Tucked away down a side street flanking Belfast City Hall, Yügo isn’t the sort of place you happen upon. This is a restaurant which must be sought out. You’d equally be forgiven for thinking the name implies Germanic or Scandinavian origins, but don’t be fooled by the umlaut. Yügo describes itself as an Asian fusion restaurant, an unfortunate phrase which fills me with dread from woeful experiences in the past. However, these days more chefs are taking considerable care when fusing cuisines, the results of which can be beautiful and delicious.

I arrived at Yügo for the start of dinner service, bang on the dot at 5pm. As a walk-in customer on what would be a busy Thursday evening, I was offered a kitchen counter seat with front row view of the chefs working at their stations. Yügo is a proponent of the trend for ‘small’ and ‘big’ plates which I think works well here. As a result you have the freedom to choose dishes across the entire menu to suit your appetite and/or greed.
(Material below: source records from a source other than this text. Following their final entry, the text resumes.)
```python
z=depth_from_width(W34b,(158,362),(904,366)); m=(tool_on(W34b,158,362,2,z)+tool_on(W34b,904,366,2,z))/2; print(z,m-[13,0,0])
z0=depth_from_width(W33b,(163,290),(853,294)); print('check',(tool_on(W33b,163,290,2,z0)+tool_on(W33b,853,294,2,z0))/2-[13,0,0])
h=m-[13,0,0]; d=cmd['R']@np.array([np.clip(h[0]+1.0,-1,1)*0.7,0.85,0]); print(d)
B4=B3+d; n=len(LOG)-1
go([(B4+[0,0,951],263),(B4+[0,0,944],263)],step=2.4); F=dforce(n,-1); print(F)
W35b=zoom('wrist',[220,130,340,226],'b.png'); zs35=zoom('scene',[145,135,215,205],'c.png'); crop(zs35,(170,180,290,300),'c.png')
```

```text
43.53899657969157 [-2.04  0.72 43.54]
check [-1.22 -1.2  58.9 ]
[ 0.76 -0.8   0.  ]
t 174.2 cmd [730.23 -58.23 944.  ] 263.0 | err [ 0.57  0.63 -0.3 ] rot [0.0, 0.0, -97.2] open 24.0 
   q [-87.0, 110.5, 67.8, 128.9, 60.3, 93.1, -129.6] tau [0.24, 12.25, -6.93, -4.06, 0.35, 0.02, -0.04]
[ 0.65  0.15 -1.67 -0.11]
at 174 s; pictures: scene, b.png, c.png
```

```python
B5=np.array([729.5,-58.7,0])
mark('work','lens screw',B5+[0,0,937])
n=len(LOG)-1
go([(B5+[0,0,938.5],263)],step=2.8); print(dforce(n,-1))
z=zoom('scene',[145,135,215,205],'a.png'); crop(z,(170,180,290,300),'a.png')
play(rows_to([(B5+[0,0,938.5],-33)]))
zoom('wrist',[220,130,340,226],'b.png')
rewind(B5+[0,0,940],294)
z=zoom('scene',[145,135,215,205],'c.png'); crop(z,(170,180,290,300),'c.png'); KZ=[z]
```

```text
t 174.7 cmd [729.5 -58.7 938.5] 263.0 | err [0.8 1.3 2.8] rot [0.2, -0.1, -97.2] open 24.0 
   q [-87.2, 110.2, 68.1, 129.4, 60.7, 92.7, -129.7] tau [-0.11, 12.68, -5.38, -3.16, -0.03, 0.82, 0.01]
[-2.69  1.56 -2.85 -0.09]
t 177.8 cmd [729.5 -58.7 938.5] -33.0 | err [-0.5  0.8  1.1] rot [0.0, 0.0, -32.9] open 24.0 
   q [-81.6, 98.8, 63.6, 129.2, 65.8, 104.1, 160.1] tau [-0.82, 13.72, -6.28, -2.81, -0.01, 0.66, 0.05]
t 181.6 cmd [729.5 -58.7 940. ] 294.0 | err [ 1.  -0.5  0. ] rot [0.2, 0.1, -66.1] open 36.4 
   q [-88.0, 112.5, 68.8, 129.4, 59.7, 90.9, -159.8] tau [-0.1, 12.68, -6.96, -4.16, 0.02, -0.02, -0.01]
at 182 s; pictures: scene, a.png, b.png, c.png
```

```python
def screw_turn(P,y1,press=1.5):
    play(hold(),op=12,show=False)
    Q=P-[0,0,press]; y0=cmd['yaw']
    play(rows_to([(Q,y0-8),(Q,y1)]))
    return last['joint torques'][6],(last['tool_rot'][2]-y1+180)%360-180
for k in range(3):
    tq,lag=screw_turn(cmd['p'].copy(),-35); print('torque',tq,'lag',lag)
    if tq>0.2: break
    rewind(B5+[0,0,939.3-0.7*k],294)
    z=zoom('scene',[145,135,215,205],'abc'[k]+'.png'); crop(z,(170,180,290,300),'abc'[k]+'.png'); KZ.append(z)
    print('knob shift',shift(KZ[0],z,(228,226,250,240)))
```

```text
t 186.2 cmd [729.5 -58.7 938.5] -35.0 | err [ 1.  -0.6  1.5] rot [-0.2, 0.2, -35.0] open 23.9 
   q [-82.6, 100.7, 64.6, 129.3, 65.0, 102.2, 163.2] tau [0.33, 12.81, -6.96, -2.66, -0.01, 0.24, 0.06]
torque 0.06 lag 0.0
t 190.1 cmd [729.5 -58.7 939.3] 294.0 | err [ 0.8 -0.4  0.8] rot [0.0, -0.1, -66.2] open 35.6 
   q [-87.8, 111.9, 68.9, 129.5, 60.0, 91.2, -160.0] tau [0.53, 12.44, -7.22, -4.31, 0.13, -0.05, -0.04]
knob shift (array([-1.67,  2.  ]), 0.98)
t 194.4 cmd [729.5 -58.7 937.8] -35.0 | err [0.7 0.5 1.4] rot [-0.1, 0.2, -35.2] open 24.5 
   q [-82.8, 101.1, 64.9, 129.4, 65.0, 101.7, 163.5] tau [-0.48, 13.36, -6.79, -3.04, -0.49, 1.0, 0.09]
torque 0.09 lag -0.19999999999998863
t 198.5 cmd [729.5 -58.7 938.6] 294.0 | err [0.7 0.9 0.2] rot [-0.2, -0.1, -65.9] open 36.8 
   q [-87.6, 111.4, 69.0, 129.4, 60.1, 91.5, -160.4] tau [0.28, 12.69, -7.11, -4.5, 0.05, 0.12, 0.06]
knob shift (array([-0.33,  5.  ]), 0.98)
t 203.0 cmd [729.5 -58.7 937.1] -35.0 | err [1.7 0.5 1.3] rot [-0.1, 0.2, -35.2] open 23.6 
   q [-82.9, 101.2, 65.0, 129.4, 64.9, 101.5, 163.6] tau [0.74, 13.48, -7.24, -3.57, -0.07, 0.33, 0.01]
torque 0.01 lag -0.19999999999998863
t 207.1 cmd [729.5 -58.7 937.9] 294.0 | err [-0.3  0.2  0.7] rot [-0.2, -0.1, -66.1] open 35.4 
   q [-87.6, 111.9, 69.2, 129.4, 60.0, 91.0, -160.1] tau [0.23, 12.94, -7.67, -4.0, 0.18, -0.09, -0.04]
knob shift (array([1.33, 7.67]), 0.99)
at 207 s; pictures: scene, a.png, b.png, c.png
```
At the head of the menu I am immediately drawn to the Omakase Sushi Selection. The Japanese word ‘omakase’ means ‘chef’s choice’ and that element of surprise when you’re not sure what you’re going to get always intrigues me. On this occasion the day’s variation is fresh bluefin tuna*.

To the right are proud pillars of tuna, cucumber and red pepper maki. This is complimented by nigiri finished with a small dollop of sweet citrus spring onion sauce and nestled in between are pure slices of tuna sashimi. The quality of fish is excellent, super fresh and served at a good temperature. I’m not a fan of cold, hard sushi fish which has been taken out of the fridge too late as it completely changes the flavour and experience. Ditto that with sushi rice – it cannot be too wet nor too dry. Here it is perfect! Adding the sauce to the nigiri is a great idea to give the collection variation.

One of the waiters suggested I try one of the small plates – grilled Iberico pork belly with cucumber and sesame. I will happily seize any opportunity to eat Iberico pork so this was a no brainer! From my ring-side seat I watched the chef preparing the dish over coals, its smokey pork fumes wafting through the restaurant, enticing many fellow diners to order it for themselves. Grilled fatty pork is always a win but then combining it with cucumber also warmed by the flames is an inspired decision. It lends a fresh, juicy element which mingles with the rich meat and brings balance to the dish.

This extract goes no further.